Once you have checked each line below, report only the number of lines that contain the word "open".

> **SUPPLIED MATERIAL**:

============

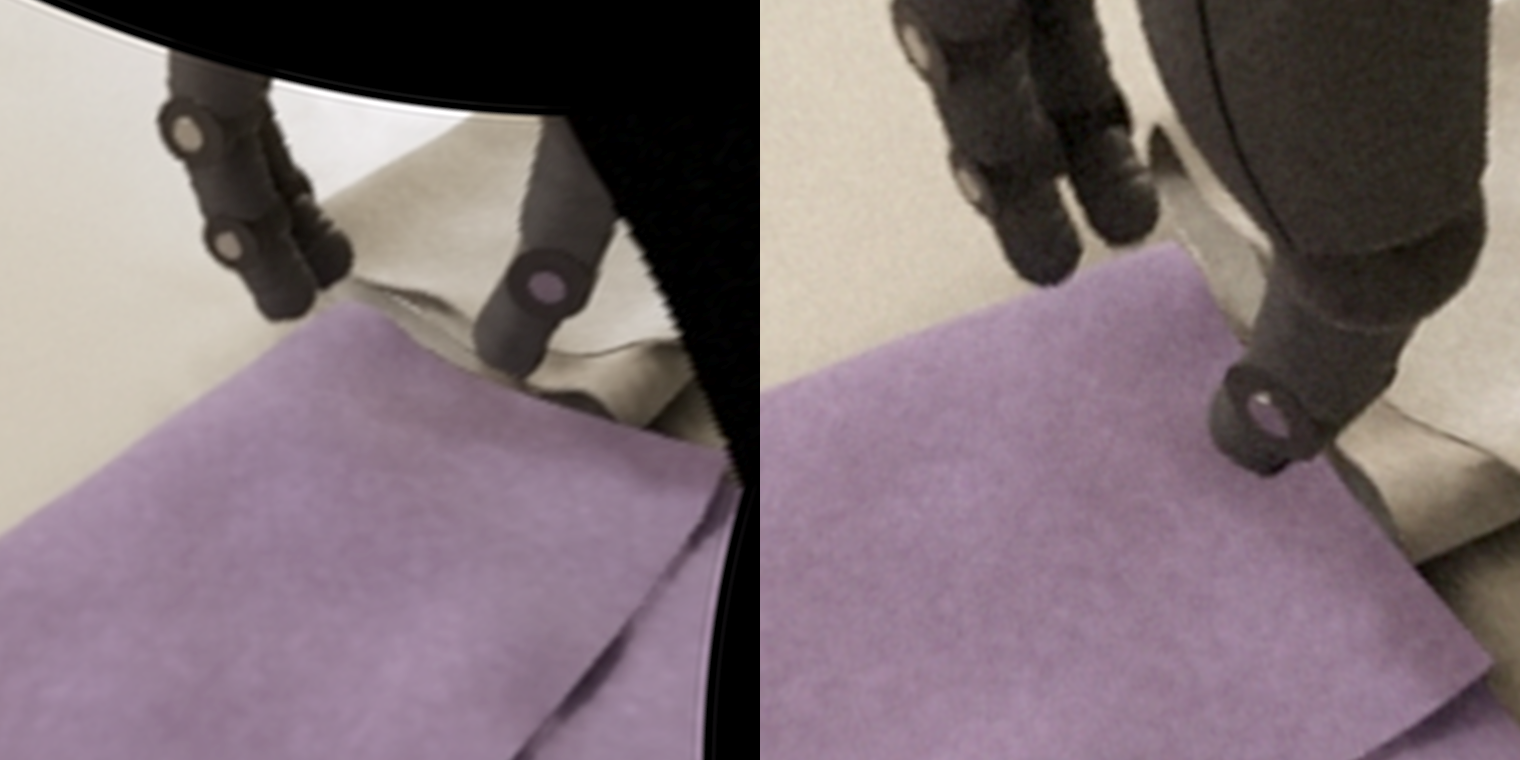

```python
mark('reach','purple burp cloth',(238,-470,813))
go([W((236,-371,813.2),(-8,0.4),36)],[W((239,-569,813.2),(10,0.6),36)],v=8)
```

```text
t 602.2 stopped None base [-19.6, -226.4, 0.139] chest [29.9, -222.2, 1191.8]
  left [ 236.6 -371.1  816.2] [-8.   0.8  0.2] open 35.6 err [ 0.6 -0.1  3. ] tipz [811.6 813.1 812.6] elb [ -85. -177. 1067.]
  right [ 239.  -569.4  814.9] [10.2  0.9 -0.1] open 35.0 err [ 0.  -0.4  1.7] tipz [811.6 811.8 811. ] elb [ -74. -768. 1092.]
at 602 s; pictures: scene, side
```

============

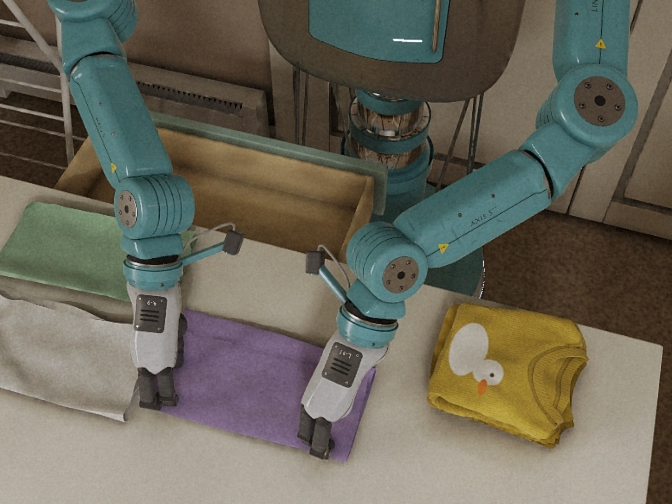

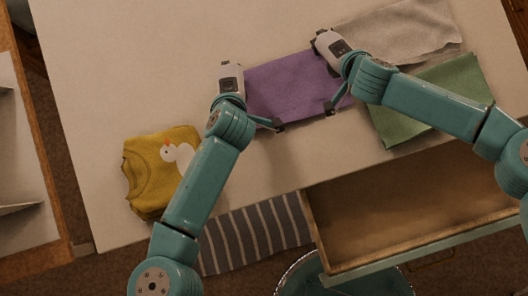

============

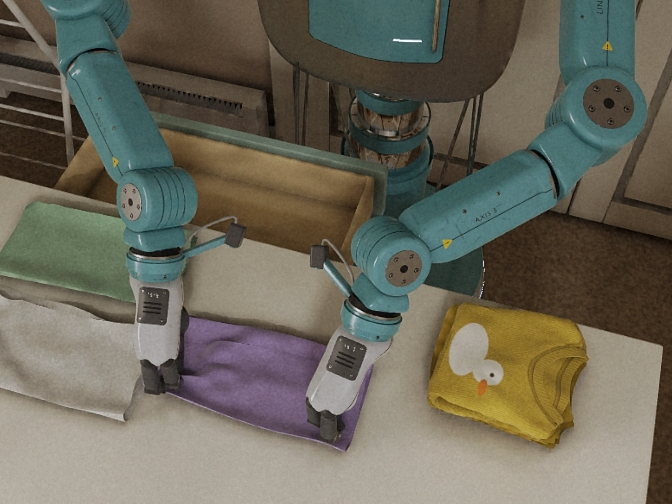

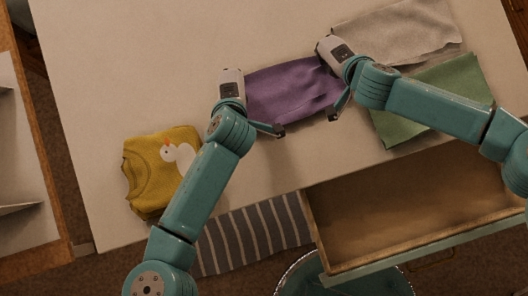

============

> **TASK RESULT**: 2